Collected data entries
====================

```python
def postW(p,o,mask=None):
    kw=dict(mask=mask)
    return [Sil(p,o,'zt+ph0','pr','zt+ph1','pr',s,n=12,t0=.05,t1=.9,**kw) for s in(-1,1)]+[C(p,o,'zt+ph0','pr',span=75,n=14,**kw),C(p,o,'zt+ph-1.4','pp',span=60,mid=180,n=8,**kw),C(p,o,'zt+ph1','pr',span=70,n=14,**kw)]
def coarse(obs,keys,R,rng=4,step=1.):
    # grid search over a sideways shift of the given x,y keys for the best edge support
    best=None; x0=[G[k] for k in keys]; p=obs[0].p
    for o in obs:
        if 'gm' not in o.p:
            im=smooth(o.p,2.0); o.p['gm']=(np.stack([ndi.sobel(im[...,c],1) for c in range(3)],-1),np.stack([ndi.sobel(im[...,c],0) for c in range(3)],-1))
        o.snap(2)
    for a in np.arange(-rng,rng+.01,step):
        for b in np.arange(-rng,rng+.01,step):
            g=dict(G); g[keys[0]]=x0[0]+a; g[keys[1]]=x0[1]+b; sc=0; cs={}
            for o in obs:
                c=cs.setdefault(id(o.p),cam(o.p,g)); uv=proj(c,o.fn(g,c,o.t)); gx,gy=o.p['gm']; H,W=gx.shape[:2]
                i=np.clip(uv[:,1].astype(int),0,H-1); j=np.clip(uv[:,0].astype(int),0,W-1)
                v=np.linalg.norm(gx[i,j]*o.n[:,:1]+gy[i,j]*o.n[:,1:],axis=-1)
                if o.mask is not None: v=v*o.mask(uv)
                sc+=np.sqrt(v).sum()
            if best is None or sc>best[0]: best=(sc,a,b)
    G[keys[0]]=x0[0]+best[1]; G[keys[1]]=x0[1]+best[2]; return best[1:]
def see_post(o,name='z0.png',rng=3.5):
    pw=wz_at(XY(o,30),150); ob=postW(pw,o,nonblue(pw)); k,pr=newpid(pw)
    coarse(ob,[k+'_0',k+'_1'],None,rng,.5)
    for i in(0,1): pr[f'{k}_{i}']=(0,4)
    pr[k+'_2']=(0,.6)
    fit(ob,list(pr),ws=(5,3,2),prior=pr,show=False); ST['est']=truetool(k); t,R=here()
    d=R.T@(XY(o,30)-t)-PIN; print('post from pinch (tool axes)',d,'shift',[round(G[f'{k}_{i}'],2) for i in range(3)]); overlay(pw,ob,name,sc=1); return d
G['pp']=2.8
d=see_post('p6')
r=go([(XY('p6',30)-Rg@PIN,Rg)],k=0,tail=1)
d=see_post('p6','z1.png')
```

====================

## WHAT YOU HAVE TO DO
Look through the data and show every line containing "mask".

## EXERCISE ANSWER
def postW(p,o,mask=None):
    kw=dict(mask=mask)
                if o.mask is not None: v=v*o.mask(uv)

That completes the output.